Уилл смеется, когда я ему это рассказываю. «Не лучший способ поймать рыбу, – говорит он. – Поверь, я знаю. Я с детства рыбачу». Он вырос в глуши; зимой у них окна снегом засыпало.
Может, я ненадолго его и очарую, но что будет, когда пелена спадет? Скоро он узнает, что я не умею рубить дрова и разводить костер. Бен-то привык, что я только болтаю и ничего не делаю, и у меня немало времени ушло, чтобы заручиться его благосклонностью.
Меня пугает мысль, что придется быть с кем-то долго и заново заслуживать себе очки. Это кажется невозможным. Одно дело в начале, когда мужчина очарован и все ему в тебе кажется замечательным, а другое потом – рано или поздно это «потом» все равно настанет. Он устанет от тебя, оттого, что ты все время ведешь себя одинаково, от твоих оплошностей, больших и маленьких. Я этого не вынесу. Трейси говорит, ерунда все это, надо хватать быка за рога и закрутить с Уиллом, пока Бен в отъезде. И я могла бы. Я могла бы. Я могу.

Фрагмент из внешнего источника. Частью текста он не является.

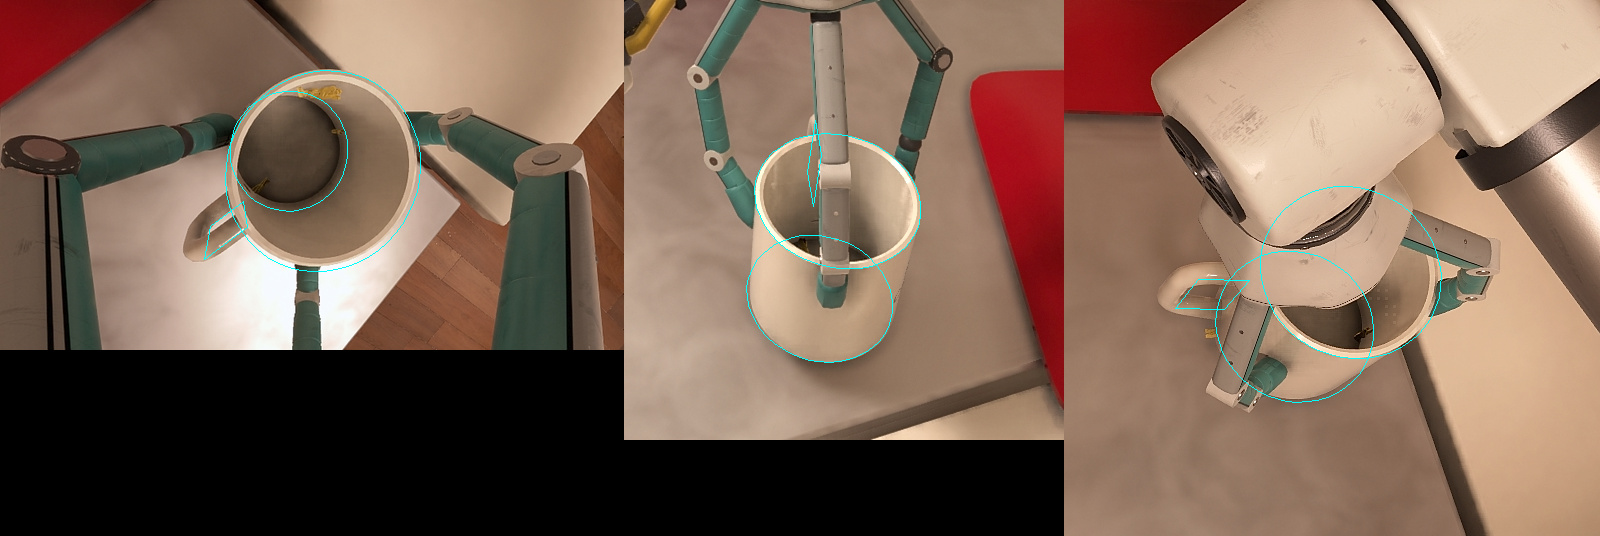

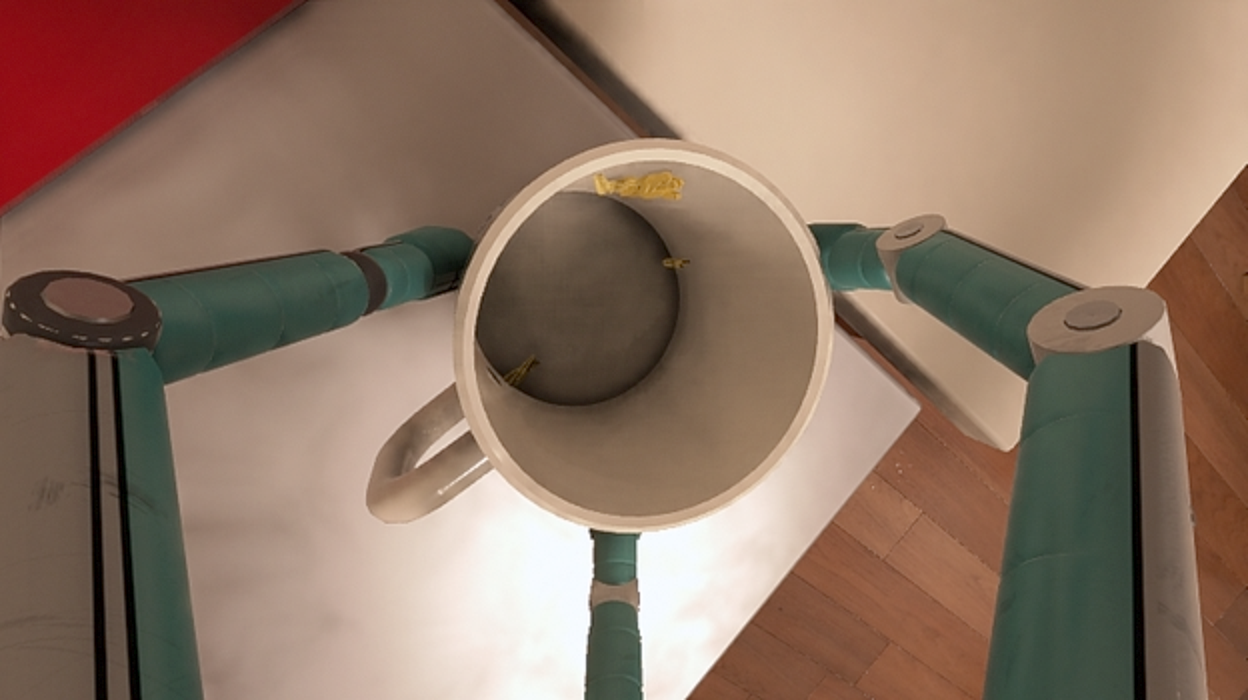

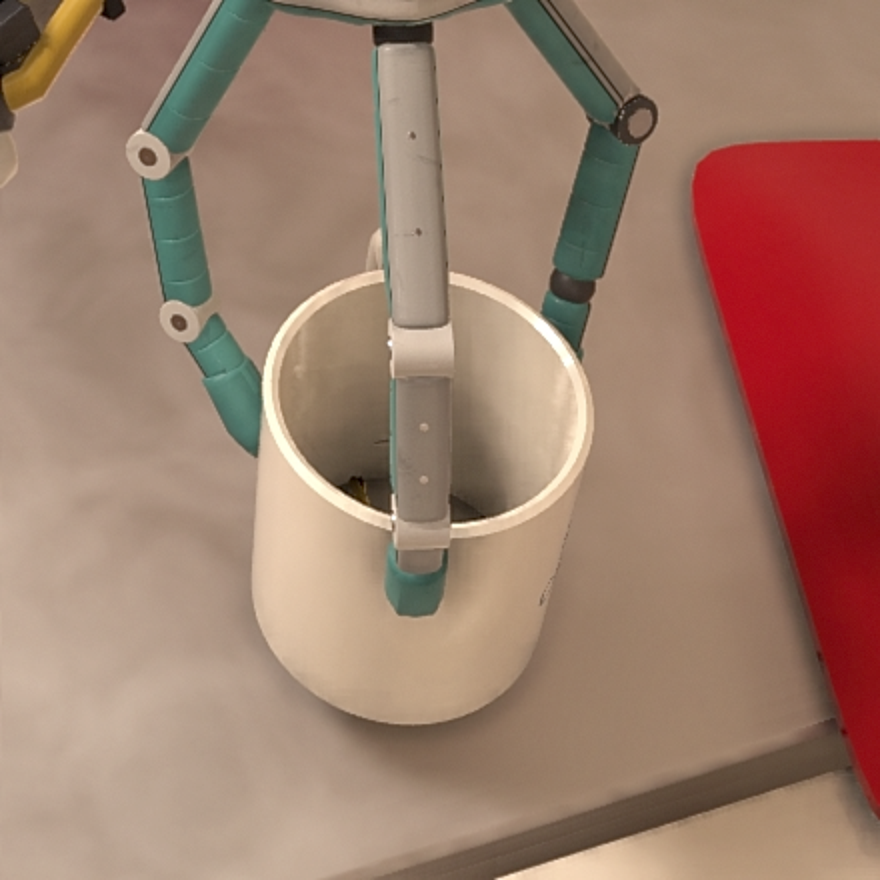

Надо всего лишь раздеться перед незнакомцем, которого в долгосрочной перспективе не интересует ни мое благополучие, ни психическая устойчивость; неужели это сложно? Это я смогу. И, может, даже будет весело. Особенно если этот незнакомец смеется над моими шутками; особенно если ему нравится, что я никогда не ною и не спрашиваю, толстая ли я; особенно если он согласится за ручку водить меня к врачам и стоматологам, хотя мне совсем не хочется к ним идти (ведь там я непременно умру, умру ужасной смертью); особенно если его не волнует моя бытовая безалаберность и то, что я, как хиппи семидесятых, не делаю интимную эпиляцию; особенно если он не против заботиться еще и о моем брате, поддерживать его финансово и эмоционально до конца жизни, и о матери, которая, конечно, добрая и хорошая, но без гроша за душой. Если незнакомец на все это согласен, почему бы и нет, я двумя руками за и с радостью отдамся ему всеми доступными способами и буду делать это хоть до самого рассвета.
Но я замужем. И счастлива, между прочим. Поэтому мы просто переписываемся. Шлем друг другу сообщения, стоит нам только разойтись в разные стороны. Всякие глупости, шутки про новости или то, как проходит наш день. Иногда я пишу ему и поздно вечером, но только совершенно невинные вещи. Например, сегодня написала из ванной: «Интересный факт обо мне: вместо электрической щетки я теперь пользуюсь обычной».
Иногда Уилл вздрагивает, когда я заговариваю на неудобные темы. Он рассказал мне много интересного, но о войне не рассказывал никогда.
Это, конечно же, не совсем так. Однажды он говорил о войне, точнее, не о самой войне, а о времени накануне войны. Когда сказал, что тело чувствует начало войны еще до того, как это понимает мозг. И человек начинает замечать то, на что раньше не обращал внимания.
Ты точно не шпион? Ты похож на шпиона, однажды сказала я ему. Я не шпион, ответил он. Но, если хочешь, могу отправить тебе зашифрованное сообщение.
На занятиях медитацией одна женщина рассказывает, что с ней случилось. У нее такая болезнь, когда малейшее прикосновение причиняет боль. «Это невыносимо», – говорит она. Марго кивает. «Это невыносимо», – машинально повторяю я про себя.
О том, как умер муж Марго, ходят разные слухи. Кажется, его укусила пчела. Это случилось с ним впервые в жизни, и оказалось, что у него смертельная аллергия.
В некоторых дзен-буддистских монастырях «слухами» считается все, что люди говорят, не глядя друг другу в глаза.
В коробке у Генри маленькие листочки бумаги, исписанные мелким почерком. Мы оба представляем, что будет, если кто-то найдет эту коробку. В первый раз у него ушла неделя, чтобы заполнить коробку. В следующий хватило четырех дней. Часто бывает так, что сначала мысли становятся все более и более ужасными, а потом все налаживается. Это нормально; этого стоит ожидать. Но можно ожидать чего-то и все равно удивиться.
«Начнем?» – говорю я. Генри кивает, сутулится. В парке почти никого нет, потому что холодно. Мы сидим на дальней скамейке. Он по очереди читает заметки, как велела Марго. И я терпеливо слушаю, как ребенка сжигают, душат, вешают, живьем сдирают с него кожу. Разрываю записки на кусочки, выбрасываю.